To win at a consistently high level means stacking talented class after talented class. The top-five 2024 class does just that following top-five finishes in the 2022 and 2023 classes.

On the first national signing day, Inside Texas will offer profiles of each member of the 2024 signing class. Up next, Kobe Black.

The Player: Kobe Black, CB, Waco (Texas) Connally

The Rating: 95.73 (four-star)

The Ranking: Black is the No. 44 overall prospect, the No. 4 cornerback, and the No. 10 prospect in Texas in the On3 Industry Ranking. On3 ranks Black as the No. 97 overall prospect, the No. 12 cornerback, and the No. 21 prospect in Texas.

The Highlights:

The Recruitment: Kobe understood what the recruiting process looked like after watching older brother Korie and teammate Jelani McDonald go through it. He made his way to a number of different schools throughout the recruitment before taking official visits to Texas, Oklahoma, and Ohio State in June. His final five released in August consisted of LSU, Texas, Ohio State, Oregon, and Texas A&M, but as Black explained during his commitment ceremony he offered the Longhorns a silent around that time. Even though there were flirtations with other visits, plus trips to Stillwater to watch his older brother play, Black held true to his pledge until he revealed his choice in mid-December.

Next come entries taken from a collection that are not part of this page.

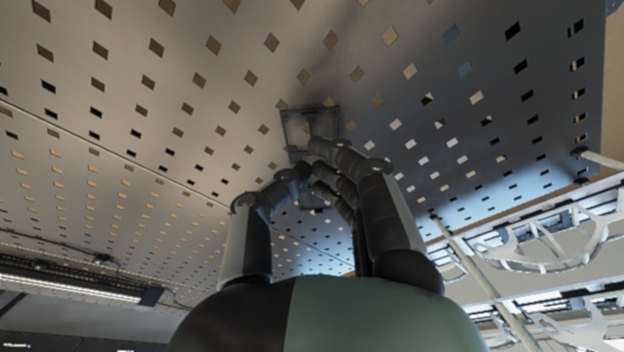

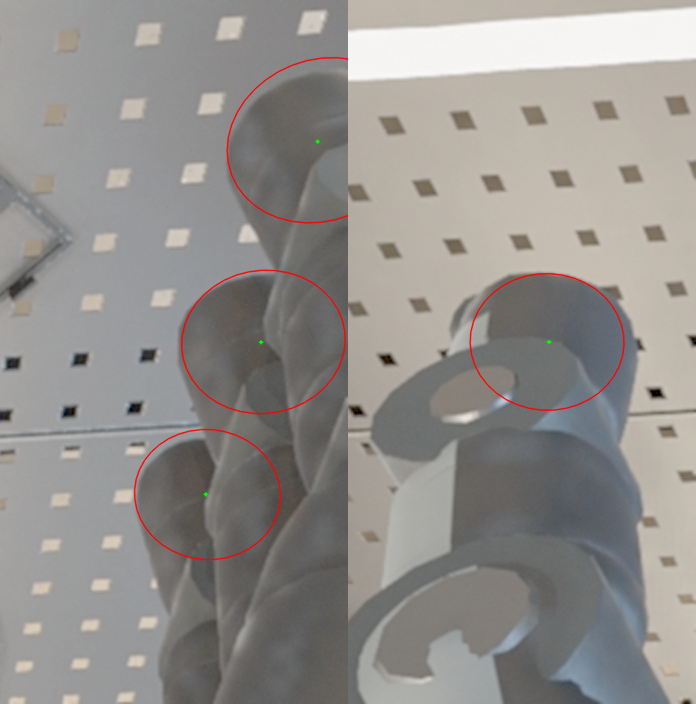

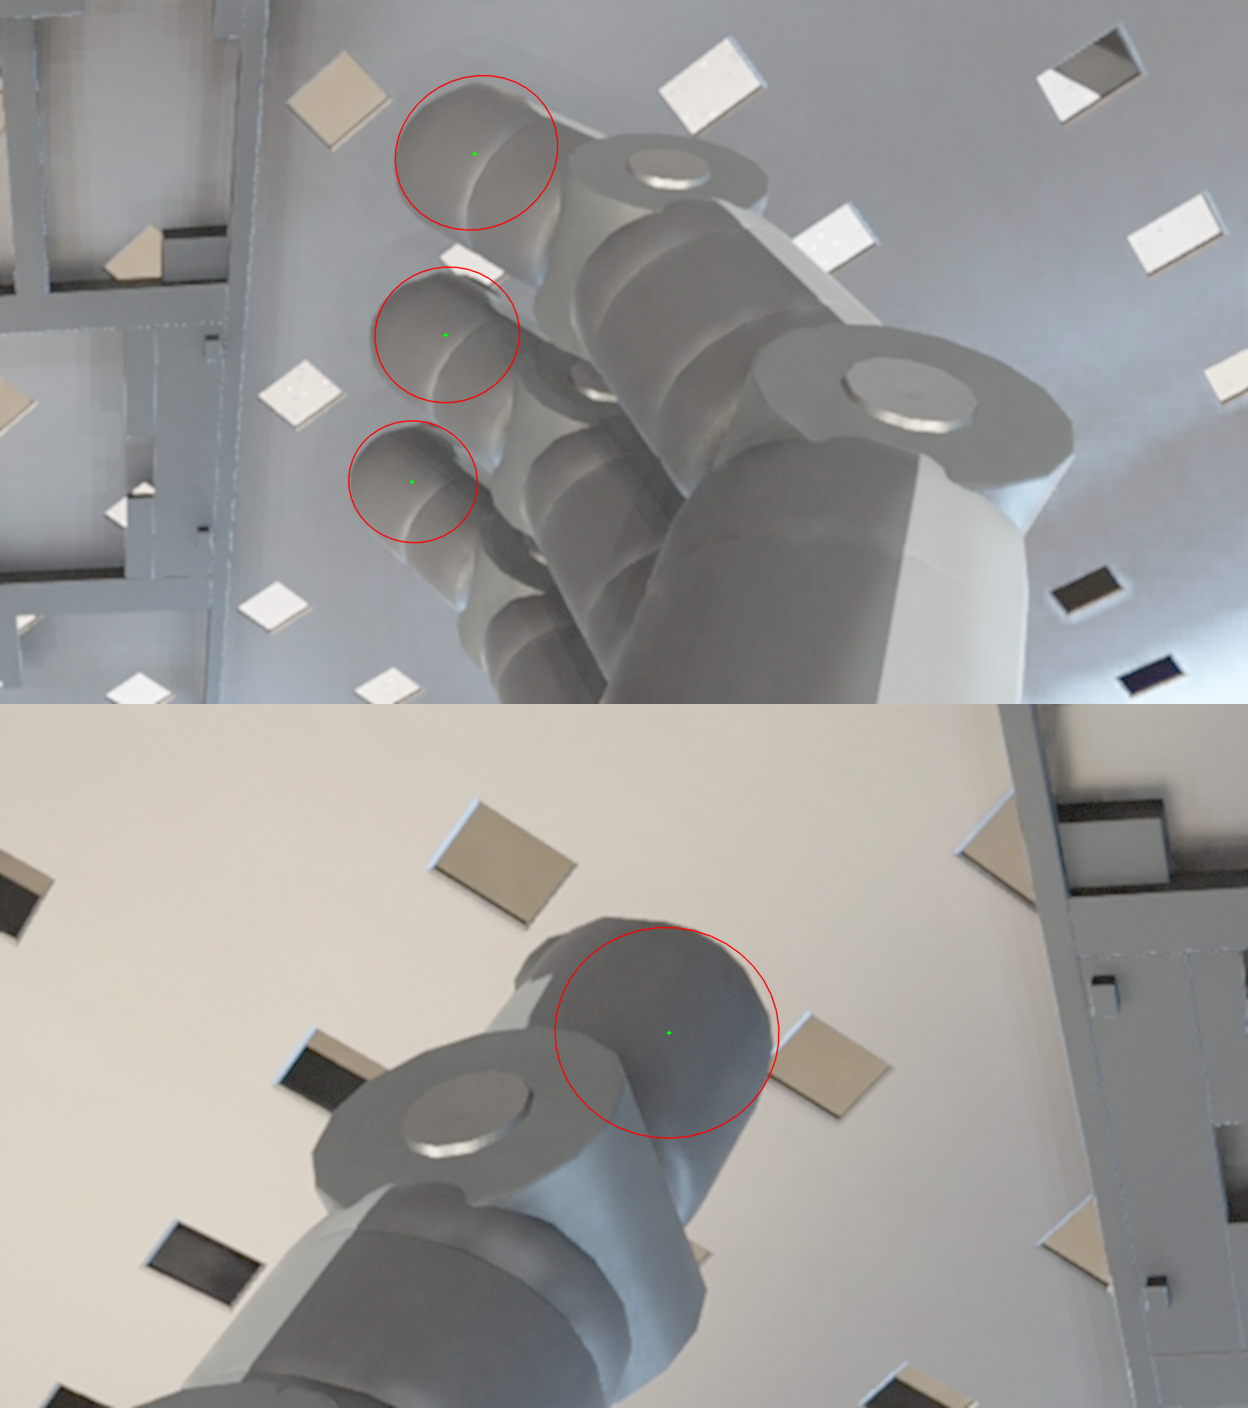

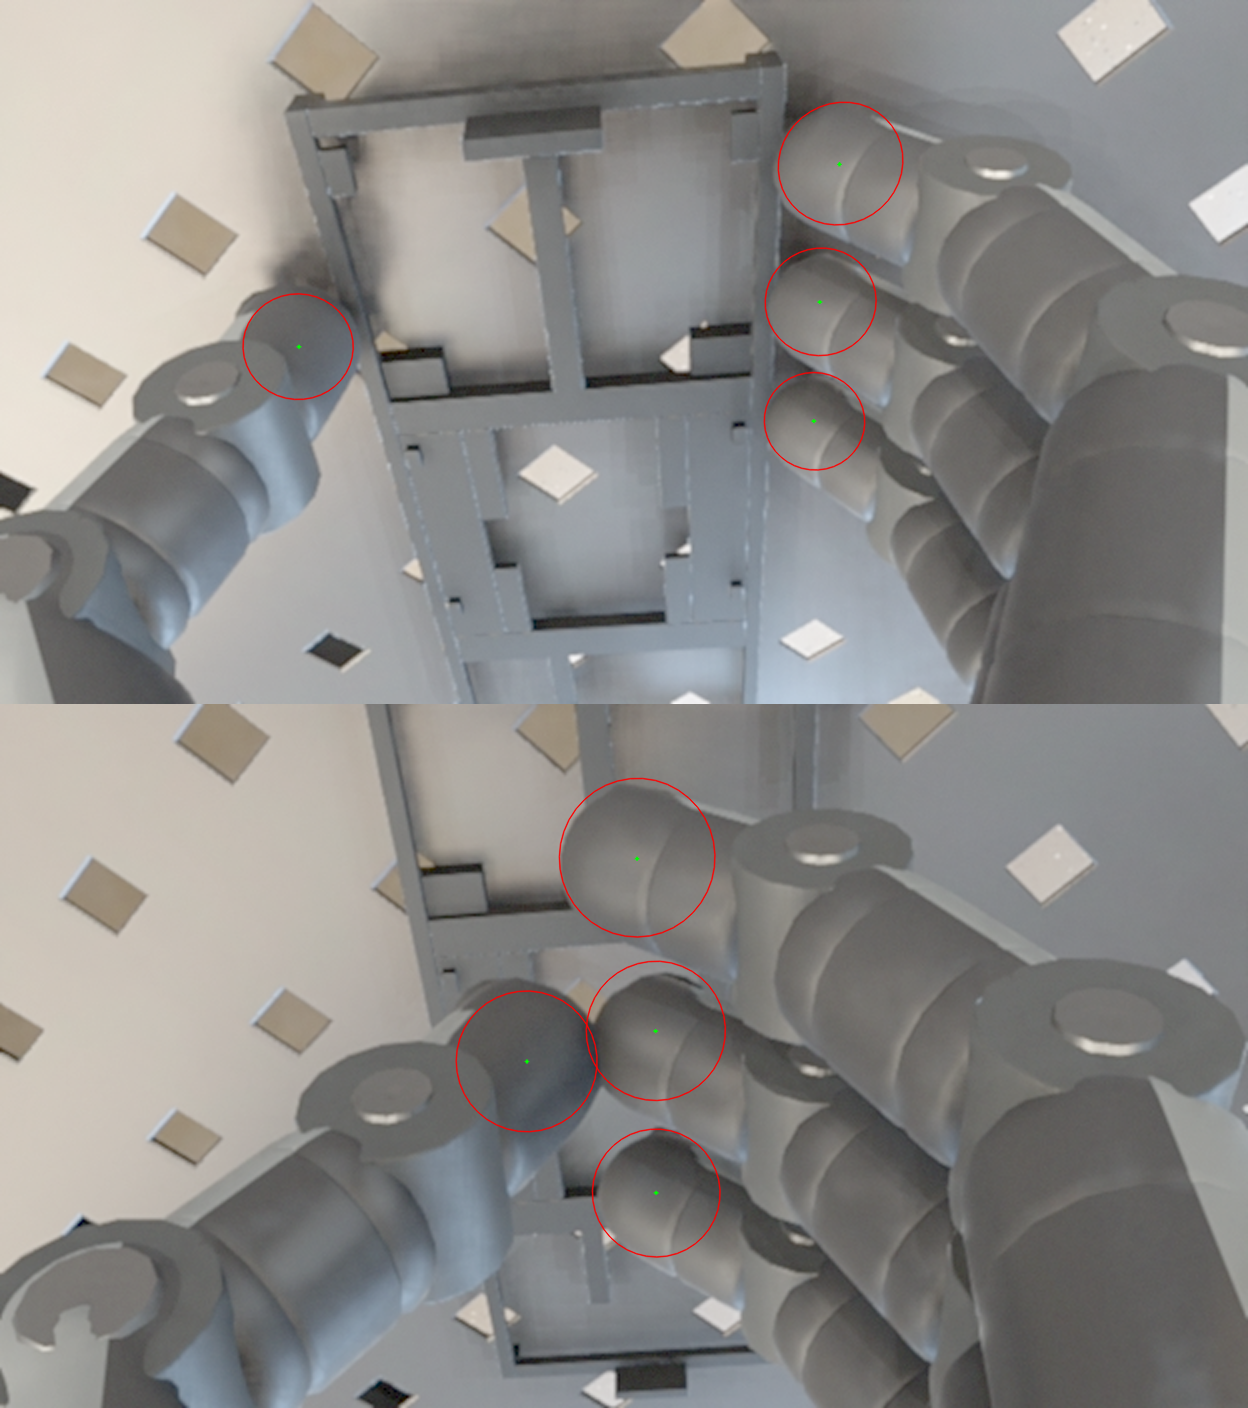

The Projection: Black has a lot in common with Malik Muhammad. They’re both the younger and more physically gifted relatives of the current Oklahoma State starting cornerback tandem. Kobe’s older brother, Korie, is a big cornerback for Oklahoma State, but Kobe has some fluidity and overall quickness his brother lacks. Clocked at 4.25 in the shuttle, Black has the rare change of direction quickness which normally limits someone this tall (6-foot-1) from being able to turn and run with receivers in man coverage. Because of that unique talent, Black could stick at corner and play in the boundary where he could mix in some press coverage and jam up receivers to ruin timing routes. He could also rotate inside to nickel and use his size there without getting exposed in space, but boundary corner would be the first option. Big, physical cornerbacks with the fluidity to flip their hips and run are a precious resource. – Ian Boyd

The Reasoning: “I’ve known since August, and honestly, when I silent committed, I was still looking at my other options, but I stayed locked in. But Texas kept being consistent with me so I had no reason to de-commit.”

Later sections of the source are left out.